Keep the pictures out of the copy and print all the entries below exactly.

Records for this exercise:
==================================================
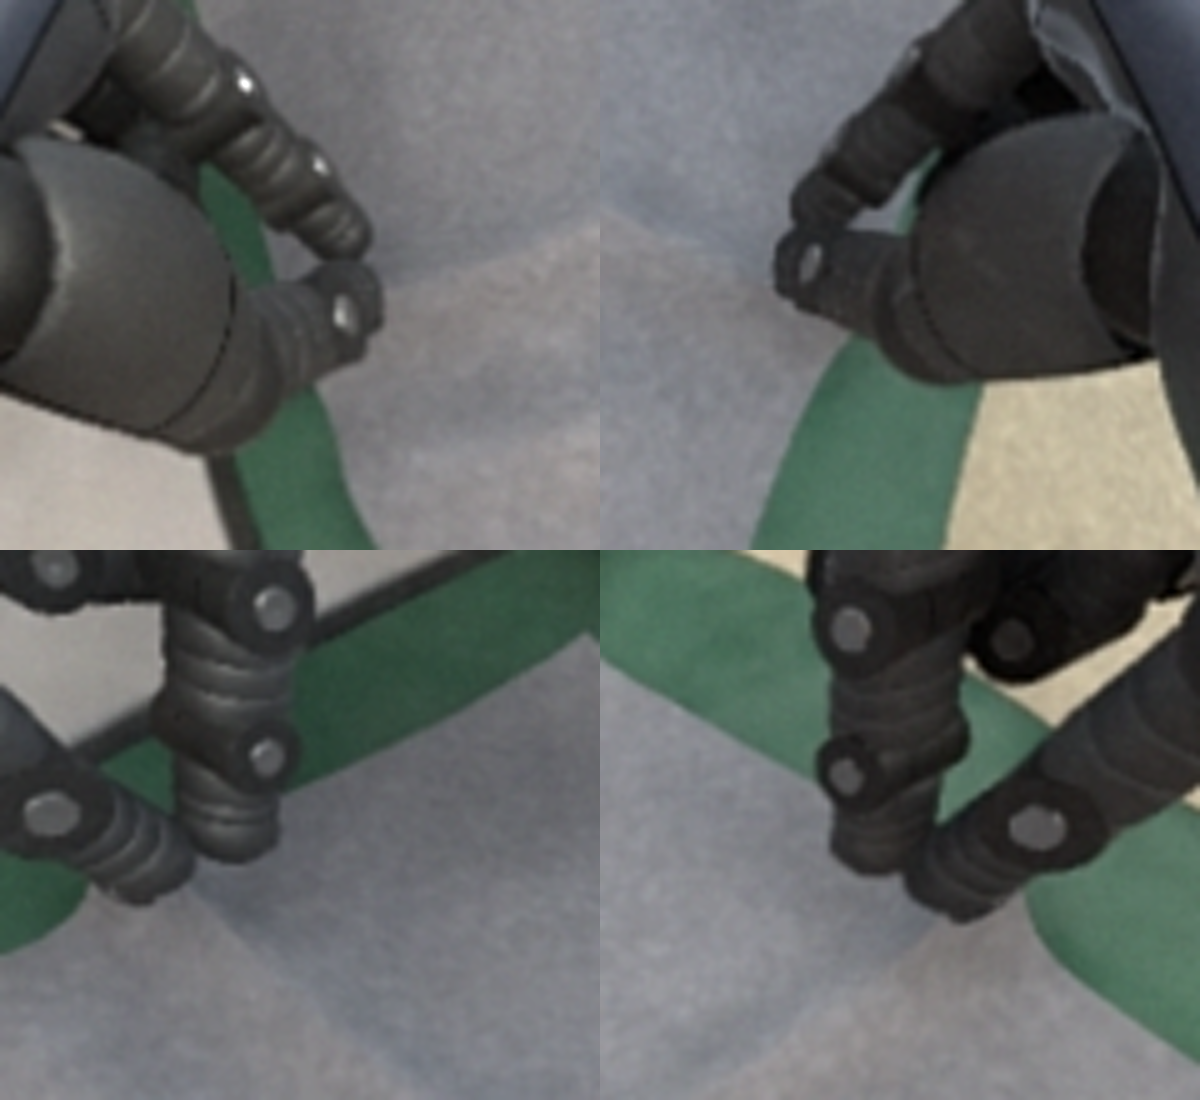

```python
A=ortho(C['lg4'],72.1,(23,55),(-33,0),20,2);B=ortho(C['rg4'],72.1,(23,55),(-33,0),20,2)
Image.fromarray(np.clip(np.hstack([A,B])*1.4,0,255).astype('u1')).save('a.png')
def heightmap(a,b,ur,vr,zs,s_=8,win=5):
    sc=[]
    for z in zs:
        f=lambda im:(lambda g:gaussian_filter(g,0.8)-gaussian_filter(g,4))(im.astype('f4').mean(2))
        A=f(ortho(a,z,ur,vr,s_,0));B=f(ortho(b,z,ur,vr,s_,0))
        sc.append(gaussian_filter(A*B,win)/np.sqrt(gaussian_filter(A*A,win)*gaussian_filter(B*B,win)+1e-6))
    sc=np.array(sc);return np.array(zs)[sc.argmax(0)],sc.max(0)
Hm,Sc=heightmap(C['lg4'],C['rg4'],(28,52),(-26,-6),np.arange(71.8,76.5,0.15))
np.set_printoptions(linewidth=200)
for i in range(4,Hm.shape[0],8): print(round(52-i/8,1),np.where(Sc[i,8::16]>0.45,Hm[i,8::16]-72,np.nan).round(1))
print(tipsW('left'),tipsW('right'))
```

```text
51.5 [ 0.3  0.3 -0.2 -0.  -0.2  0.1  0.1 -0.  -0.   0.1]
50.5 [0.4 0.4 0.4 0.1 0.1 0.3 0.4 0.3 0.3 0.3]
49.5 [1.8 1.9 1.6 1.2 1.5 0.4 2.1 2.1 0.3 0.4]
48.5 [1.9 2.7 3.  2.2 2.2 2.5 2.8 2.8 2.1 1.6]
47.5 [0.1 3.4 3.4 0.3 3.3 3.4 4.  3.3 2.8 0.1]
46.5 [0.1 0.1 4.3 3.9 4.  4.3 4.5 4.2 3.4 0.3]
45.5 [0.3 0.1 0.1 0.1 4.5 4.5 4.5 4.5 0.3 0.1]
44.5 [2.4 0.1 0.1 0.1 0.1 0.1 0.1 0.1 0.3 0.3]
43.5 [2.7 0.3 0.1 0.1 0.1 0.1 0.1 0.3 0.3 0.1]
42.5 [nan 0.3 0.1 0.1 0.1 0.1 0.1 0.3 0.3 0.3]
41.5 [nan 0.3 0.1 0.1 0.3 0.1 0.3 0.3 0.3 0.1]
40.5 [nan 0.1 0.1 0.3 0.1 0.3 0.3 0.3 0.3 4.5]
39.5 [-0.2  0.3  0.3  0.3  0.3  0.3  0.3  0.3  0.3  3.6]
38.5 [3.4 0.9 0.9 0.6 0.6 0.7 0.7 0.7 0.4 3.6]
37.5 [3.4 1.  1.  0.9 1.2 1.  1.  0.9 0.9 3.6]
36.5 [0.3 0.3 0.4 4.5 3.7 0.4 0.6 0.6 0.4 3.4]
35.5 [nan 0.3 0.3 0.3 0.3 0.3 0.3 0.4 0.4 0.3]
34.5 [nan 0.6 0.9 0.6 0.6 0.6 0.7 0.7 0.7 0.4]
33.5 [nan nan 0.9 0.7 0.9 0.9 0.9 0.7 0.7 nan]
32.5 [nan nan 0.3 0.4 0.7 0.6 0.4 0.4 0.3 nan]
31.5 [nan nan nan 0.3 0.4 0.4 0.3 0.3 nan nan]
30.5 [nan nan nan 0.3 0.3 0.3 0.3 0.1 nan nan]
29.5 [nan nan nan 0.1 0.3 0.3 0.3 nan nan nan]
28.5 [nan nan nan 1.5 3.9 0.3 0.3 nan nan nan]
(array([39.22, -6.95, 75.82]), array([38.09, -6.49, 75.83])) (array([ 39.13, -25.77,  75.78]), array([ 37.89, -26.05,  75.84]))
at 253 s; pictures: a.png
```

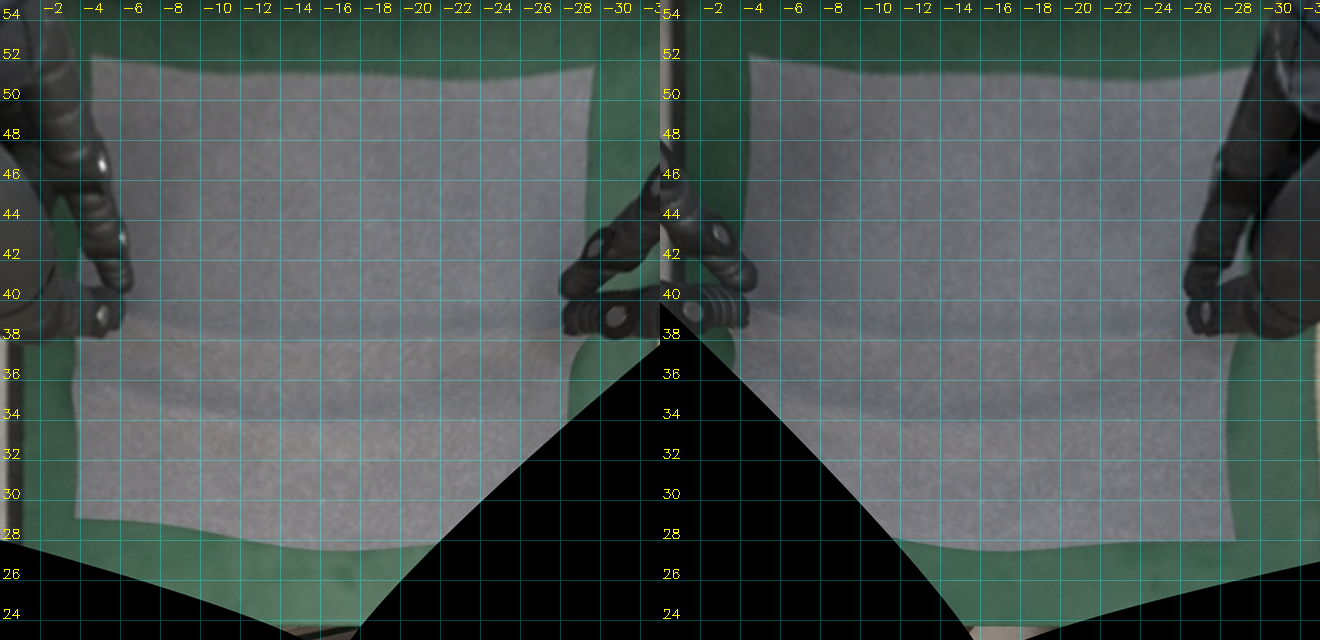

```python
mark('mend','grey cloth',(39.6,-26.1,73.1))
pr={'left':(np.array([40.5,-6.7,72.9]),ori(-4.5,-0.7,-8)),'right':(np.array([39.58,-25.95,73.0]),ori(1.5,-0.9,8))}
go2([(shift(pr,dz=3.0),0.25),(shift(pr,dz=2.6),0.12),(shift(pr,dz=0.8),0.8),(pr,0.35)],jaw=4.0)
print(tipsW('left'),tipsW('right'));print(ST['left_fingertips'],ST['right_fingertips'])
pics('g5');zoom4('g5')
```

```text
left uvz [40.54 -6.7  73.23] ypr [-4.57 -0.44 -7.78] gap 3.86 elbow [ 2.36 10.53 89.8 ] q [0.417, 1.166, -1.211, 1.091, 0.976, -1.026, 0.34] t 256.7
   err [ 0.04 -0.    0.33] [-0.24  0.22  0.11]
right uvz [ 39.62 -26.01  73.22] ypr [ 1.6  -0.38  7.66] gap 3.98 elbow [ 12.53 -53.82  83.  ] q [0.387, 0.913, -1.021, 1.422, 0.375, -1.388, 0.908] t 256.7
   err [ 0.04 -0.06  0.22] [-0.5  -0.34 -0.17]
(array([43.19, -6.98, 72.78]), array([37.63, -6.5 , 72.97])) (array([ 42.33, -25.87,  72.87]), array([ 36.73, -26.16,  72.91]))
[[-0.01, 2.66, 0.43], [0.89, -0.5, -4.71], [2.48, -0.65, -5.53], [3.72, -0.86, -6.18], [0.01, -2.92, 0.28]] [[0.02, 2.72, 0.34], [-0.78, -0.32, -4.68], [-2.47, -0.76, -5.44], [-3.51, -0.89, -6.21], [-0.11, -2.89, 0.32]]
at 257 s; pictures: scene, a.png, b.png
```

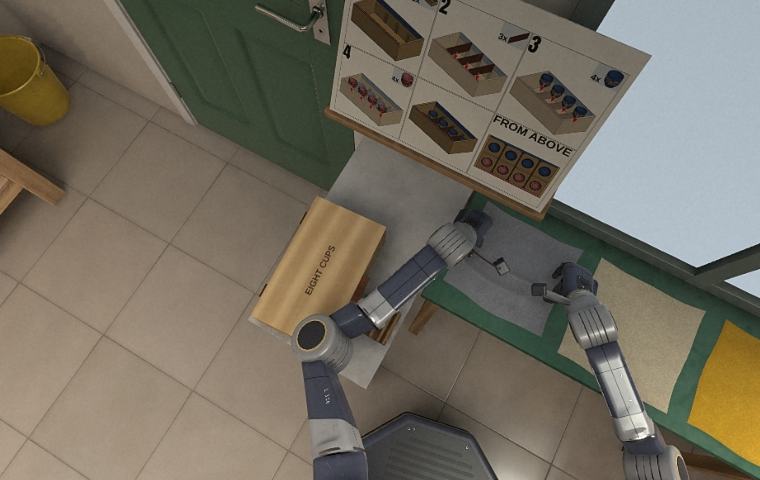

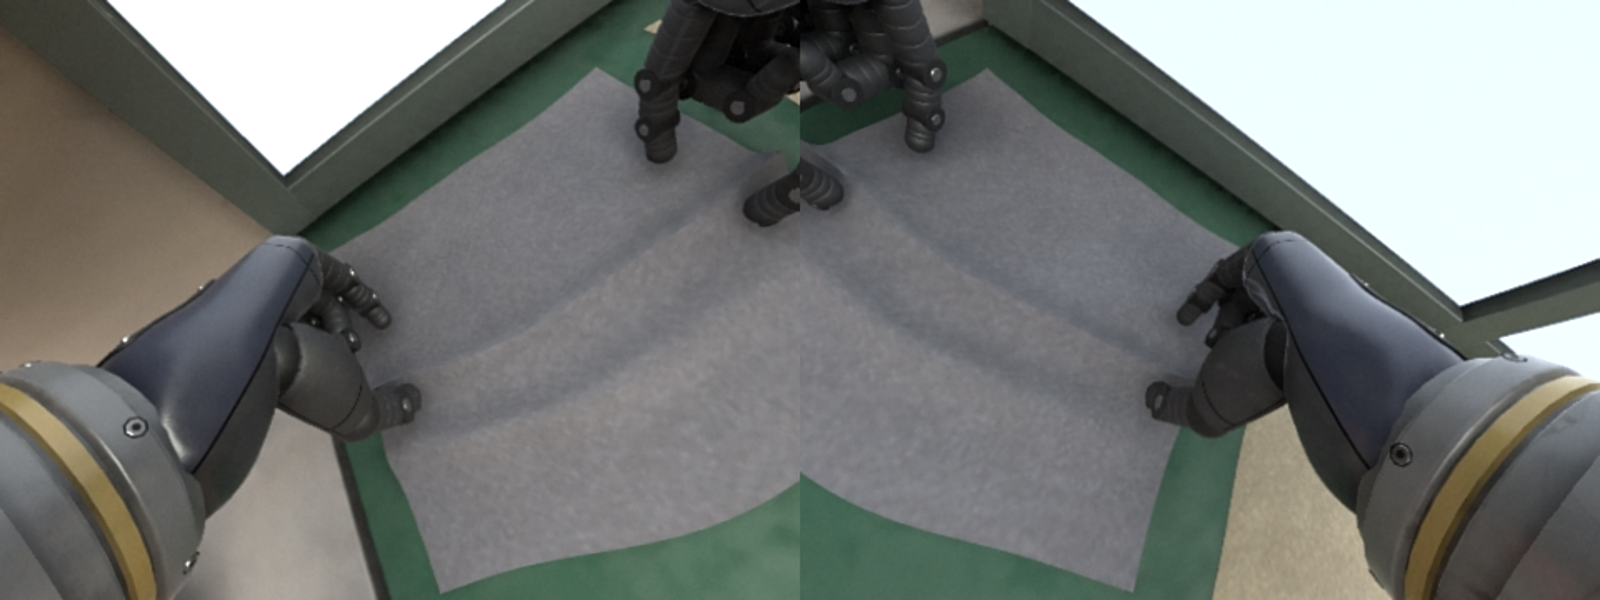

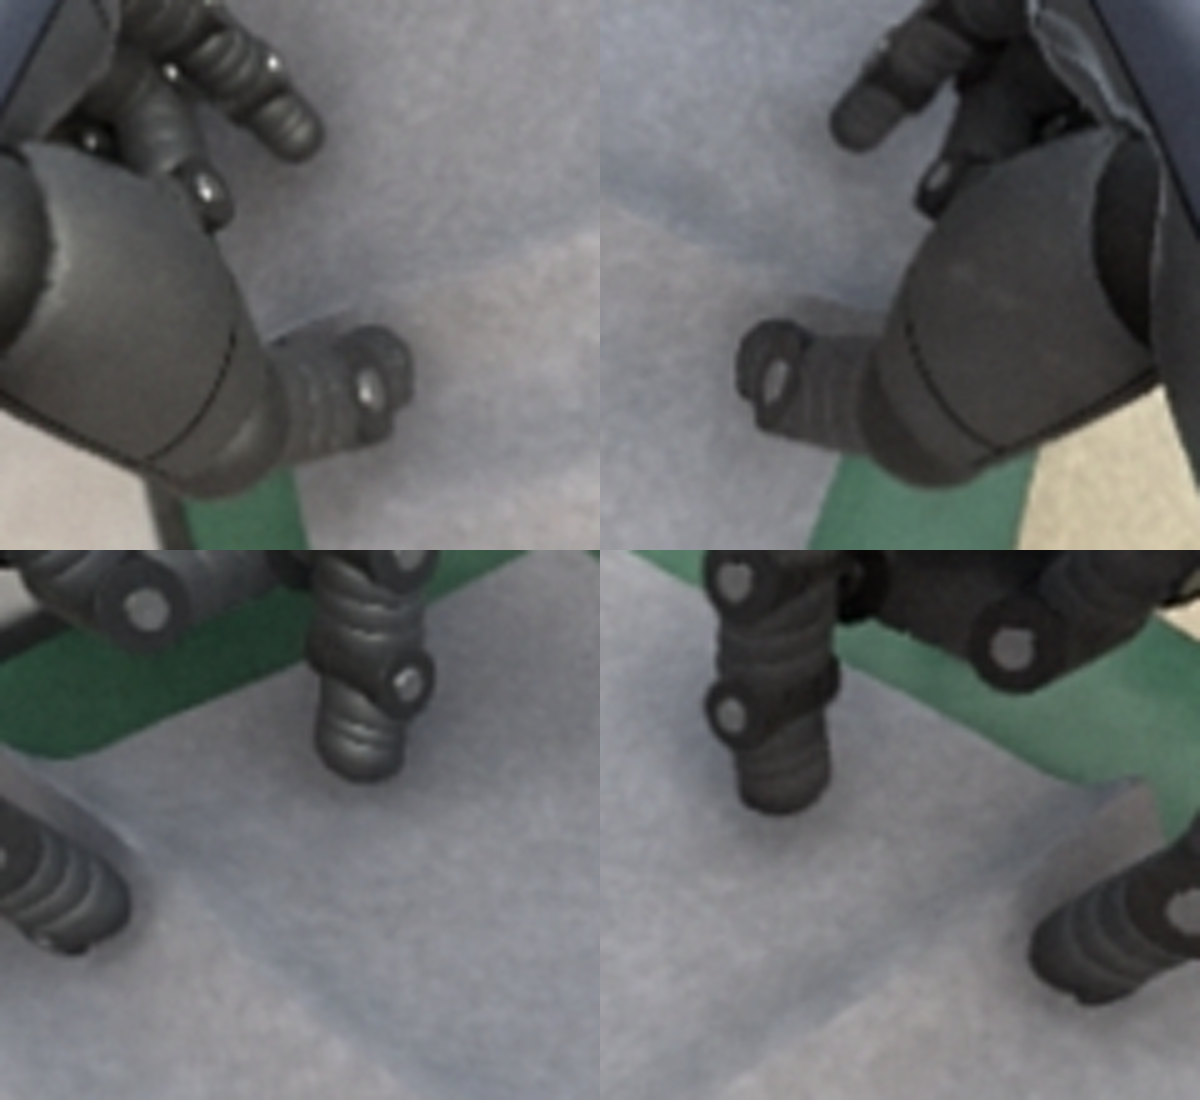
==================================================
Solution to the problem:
```python
A=ortho(C['lg4'],72.1,(23,55),(-33,0),20,2);B=ortho(C['rg4'],72.1,(23,55),(-33,0),20,2)
Image.fromarray(np.clip(np.hstack([A,B])*1.4,0,255).astype('u1')).save('a.png')
def heightmap(a,b,ur,vr,zs,s_=8,win=5):
    sc=[]
    for z in zs:
        f=lambda im:(lambda g:gaussian_filter(g,0.8)-gaussian_filter(g,4))(im.astype('f4').mean(2))
        A=f(ortho(a,z,ur,vr,s_,0));B=f(ortho(b,z,ur,vr,s_,0))
        sc.append(gaussian_filter(A*B,win)/np.sqrt(gaussian_filter(A*A,win)*gaussian_filter(B*B,win)+1e-6))
    sc=np.array(sc);return np.array(zs)[sc.argmax(0)],sc.max(0)
Hm,Sc=heightmap(C['lg4'],C['rg4'],(28,52),(-26,-6),np.arange(71.8,76.5,0.15))
np.set_printoptions(linewidth=200)
for i in range(4,Hm.shape[0],8): print(round(52-i/8,1),np.where(Sc[i,8::16]>0.45,Hm[i,8::16]-72,np.nan).round(1))
print(tipsW('left'),tipsW('right'))
```

```text
51.5 [ 0.3  0.3 -0.2 -0.  -0.2  0.1  0.1 -0.  -0.   0.1]
50.5 [0.4 0.4 0.4 0.1 0.1 0.3 0.4 0.3 0.3 0.3]
49.5 [1.8 1.9 1.6 1.2 1.5 0.4 2.1 2.1 0.3 0.4]
48.5 [1.9 2.7 3.  2.2 2.2 2.5 2.8 2.8 2.1 1.6]
47.5 [0.1 3.4 3.4 0.3 3.3 3.4 4.  3.3 2.8 0.1]
46.5 [0.1 0.1 4.3 3.9 4.  4.3 4.5 4.2 3.4 0.3]
45.5 [0.3 0.1 0.1 0.1 4.5 4.5 4.5 4.5 0.3 0.1]
44.5 [2.4 0.1 0.1 0.1 0.1 0.1 0.1 0.1 0.3 0.3]
43.5 [2.7 0.3 0.1 0.1 0.1 0.1 0.1 0.3 0.3 0.1]
42.5 [nan 0.3 0.1 0.1 0.1 0.1 0.1 0.3 0.3 0.3]
41.5 [nan 0.3 0.1 0.1 0.3 0.1 0.3 0.3 0.3 0.1]
40.5 [nan 0.1 0.1 0.3 0.1 0.3 0.3 0.3 0.3 4.5]
39.5 [-0.2  0.3  0.3  0.3  0.3  0.3  0.3  0.3  0.3  3.6]
38.5 [3.4 0.9 0.9 0.6 0.6 0.7 0.7 0.7 0.4 3.6]
37.5 [3.4 1.  1.  0.9 1.2 1.  1.  0.9 0.9 3.6]
36.5 [0.3 0.3 0.4 4.5 3.7 0.4 0.6 0.6 0.4 3.4]
35.5 [nan 0.3 0.3 0.3 0.3 0.3 0.3 0.4 0.4 0.3]
34.5 [nan 0.6 0.9 0.6 0.6 0.6 0.7 0.7 0.7 0.4]
33.5 [nan nan 0.9 0.7 0.9 0.9 0.9 0.7 0.7 nan]
32.5 [nan nan 0.3 0.4 0.7 0.6 0.4 0.4 0.3 nan]
31.5 [nan nan nan 0.3 0.4 0.4 0.3 0.3 nan nan]
30.5 [nan nan nan 0.3 0.3 0.3 0.3 0.1 nan nan]
29.5 [nan nan nan 0.1 0.3 0.3 0.3 nan nan nan]
28.5 [nan nan nan 1.5 3.9 0.3 0.3 nan nan nan]
(array([39.22, -6.95, 75.82]), array([38.09, -6.49, 75.83])) (array([ 39.13, -25.77,  75.78]), array([ 37.89, -26.05,  75.84]))
at 253 s; pictures: a.png
```


```python
mark('mend','grey cloth',(39.6,-26.1,73.1))
pr={'left':(np.array([40.5,-6.7,72.9]),ori(-4.5,-0.7,-8)),'right':(np.array([39.58,-25.95,73.0]),ori(1.5,-0.9,8))}
go2([(shift(pr,dz=3.0),0.25),(shift(pr,dz=2.6),0.12),(shift(pr,dz=0.8),0.8),(pr,0.35)],jaw=4.0)
print(tipsW('left'),tipsW('right'));print(ST['left_fingertips'],ST['right_fingertips'])
pics('g5');zoom4('g5')
```

```text
left uvz [40.54 -6.7  73.23] ypr [-4.57 -0.44 -7.78] gap 3.86 elbow [ 2.36 10.53 89.8 ] q [0.417, 1.166, -1.211, 1.091, 0.976, -1.026, 0.34] t 256.7
   err [ 0.04 -0.    0.33] [-0.24  0.22  0.11]
right uvz [ 39.62 -26.01  73.22] ypr [ 1.6  -0.38  7.66] gap 3.98 elbow [ 12.53 -53.82  83.  ] q [0.387, 0.913, -1.021, 1.422, 0.375, -1.388, 0.908] t 256.7
   err [ 0.04 -0.06  0.22] [-0.5  -0.34 -0.17]
(array([43.19, -6.98, 72.78]), array([37.63, -6.5 , 72.97])) (array([ 42.33, -25.87,  72.87]), array([ 36.73, -26.16,  72.91]))
[[-0.01, 2.66, 0.43], [0.89, -0.5, -4.71], [2.48, -0.65, -5.53], [3.72, -0.86, -6.18], [0.01, -2.92, 0.28]] [[0.02, 2.72, 0.34], [-0.78, -0.32, -4.68], [-2.47, -0.76, -5.44], [-3.51, -0.89, -6.21], [-0.11, -2.89, 0.32]]
at 257 s; pictures: scene, a.png, b.png
```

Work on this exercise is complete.